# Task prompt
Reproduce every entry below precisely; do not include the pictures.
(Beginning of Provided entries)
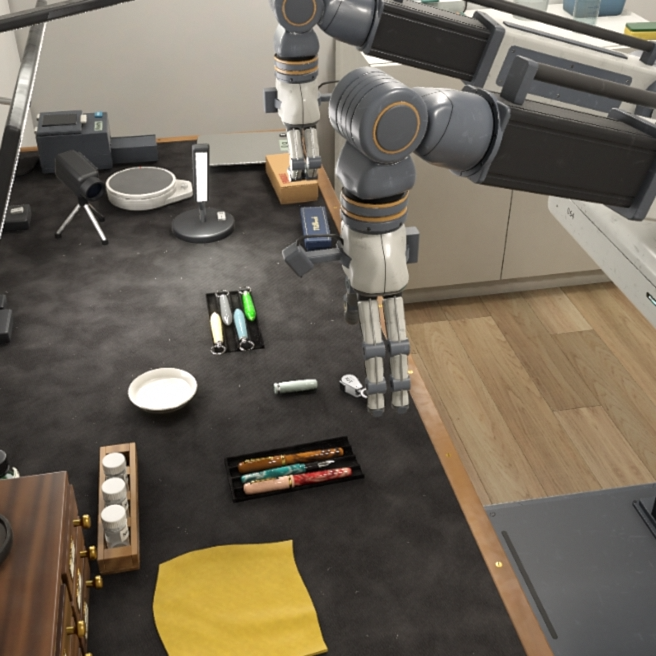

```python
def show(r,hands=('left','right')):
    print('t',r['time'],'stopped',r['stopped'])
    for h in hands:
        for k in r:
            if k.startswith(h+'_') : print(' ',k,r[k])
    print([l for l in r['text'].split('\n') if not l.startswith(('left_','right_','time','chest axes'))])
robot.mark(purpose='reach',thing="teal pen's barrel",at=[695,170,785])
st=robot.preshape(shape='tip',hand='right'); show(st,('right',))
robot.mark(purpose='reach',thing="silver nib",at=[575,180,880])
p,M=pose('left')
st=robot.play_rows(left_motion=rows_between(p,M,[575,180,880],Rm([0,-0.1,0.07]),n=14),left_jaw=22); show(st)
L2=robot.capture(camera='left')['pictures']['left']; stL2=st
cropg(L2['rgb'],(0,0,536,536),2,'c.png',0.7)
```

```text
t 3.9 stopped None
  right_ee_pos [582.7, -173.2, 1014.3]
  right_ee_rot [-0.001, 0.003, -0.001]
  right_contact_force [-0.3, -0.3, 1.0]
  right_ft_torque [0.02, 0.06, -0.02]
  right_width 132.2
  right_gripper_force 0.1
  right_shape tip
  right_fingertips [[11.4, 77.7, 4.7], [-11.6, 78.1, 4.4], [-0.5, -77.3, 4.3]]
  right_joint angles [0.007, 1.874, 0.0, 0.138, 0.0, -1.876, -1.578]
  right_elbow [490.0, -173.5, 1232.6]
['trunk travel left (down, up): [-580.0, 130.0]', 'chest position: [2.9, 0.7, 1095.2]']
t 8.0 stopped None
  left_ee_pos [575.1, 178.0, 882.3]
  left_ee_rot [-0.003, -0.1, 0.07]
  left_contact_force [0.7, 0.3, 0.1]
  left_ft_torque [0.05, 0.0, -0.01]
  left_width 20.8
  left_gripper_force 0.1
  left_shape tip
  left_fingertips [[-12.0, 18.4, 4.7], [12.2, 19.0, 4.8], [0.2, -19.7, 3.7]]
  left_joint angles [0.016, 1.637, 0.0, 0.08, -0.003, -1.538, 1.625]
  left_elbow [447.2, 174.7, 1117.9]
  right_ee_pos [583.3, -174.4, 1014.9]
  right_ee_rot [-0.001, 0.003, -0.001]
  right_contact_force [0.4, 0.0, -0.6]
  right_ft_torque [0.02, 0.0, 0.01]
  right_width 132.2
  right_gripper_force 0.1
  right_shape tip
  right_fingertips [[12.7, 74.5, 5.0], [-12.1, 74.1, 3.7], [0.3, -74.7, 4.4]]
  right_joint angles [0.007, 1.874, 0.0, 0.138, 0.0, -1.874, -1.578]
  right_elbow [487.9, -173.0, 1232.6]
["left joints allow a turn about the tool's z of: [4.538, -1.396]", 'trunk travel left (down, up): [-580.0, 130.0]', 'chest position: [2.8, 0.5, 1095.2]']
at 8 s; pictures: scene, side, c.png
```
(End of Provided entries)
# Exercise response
```python
def show(r,hands=('left','right')):
    print('t',r['time'],'stopped',r['stopped'])
    for h in hands:
        for k in r:
            if k.startswith(h+'_') : print(' ',k,r[k])
    print([l for l in r['text'].split('\n') if not l.startswith(('left_','right_','time','chest axes'))])
robot.mark(purpose='reach',thing="teal pen's barrel",at=[695,170,785])
st=robot.preshape(shape='tip',hand='right'); show(st,('right',))
robot.mark(purpose='reach',thing="silver nib",at=[575,180,880])
p,M=pose('left')
st=robot.play_rows(left_motion=rows_between(p,M,[575,180,880],Rm([0,-0.1,0.07]),n=14),left_jaw=22); show(st)
L2=robot.capture(camera='left')['pictures']['left']; stL2=st
cropg(L2['rgb'],(0,0,536,536),2,'c.png',0.7)
```

```text
t 3.9 stopped None
  right_ee_pos [582.7, -173.2, 1014.3]
  right_ee_rot [-0.001, 0.003, -0.001]
  right_contact_force [-0.3, -0.3, 1.0]
  right_ft_torque [0.02, 0.06, -0.02]
  right_width 132.2
  right_gripper_force 0.1
  right_shape tip
  right_fingertips [[11.4, 77.7, 4.7], [-11.6, 78.1, 4.4], [-0.5, -77.3, 4.3]]
  right_joint angles [0.007, 1.874, 0.0, 0.138, 0.0, -1.876, -1.578]
  right_elbow [490.0, -173.5, 1232.6]
['trunk travel left (down, up): [-580.0, 130.0]', 'chest position: [2.9, 0.7, 1095.2]']
t 8.0 stopped None
  left_ee_pos [575.1, 178.0, 882.3]
  left_ee_rot [-0.003, -0.1, 0.07]
  left_contact_force [0.7, 0.3, 0.1]
  left_ft_torque [0.05, 0.0, -0.01]
  left_width 20.8
  left_gripper_force 0.1
  left_shape tip
  left_fingertips [[-12.0, 18.4, 4.7], [12.2, 19.0, 4.8], [0.2, -19.7, 3.7]]
  left_joint angles [0.016, 1.637, 0.0, 0.08, -0.003, -1.538, 1.625]
  left_elbow [447.2, 174.7, 1117.9]
  right_ee_pos [583.3, -174.4, 1014.9]
  right_ee_rot [-0.001, 0.003, -0.001]
  right_contact_force [0.4, 0.0, -0.6]
  right_ft_torque [0.02, 0.0, 0.01]
  right_width 132.2
  right_gripper_force 0.1
  right_shape tip
  right_fingertips [[12.7, 74.5, 5.0], [-12.1, 74.1, 3.7], [0.3, -74.7, 4.4]]
  right_joint angles [0.007, 1.874, 0.0, 0.138, 0.0, -1.874, -1.578]
  right_elbow [487.9, -173.0, 1232.6]
["left joints allow a turn about the tool's z of: [4.538, -1.396]", 'trunk travel left (down, up): [-580.0, 130.0]', 'chest position: [2.8, 0.5, 1095.2]']
at 8 s; pictures: scene, side, c.png
```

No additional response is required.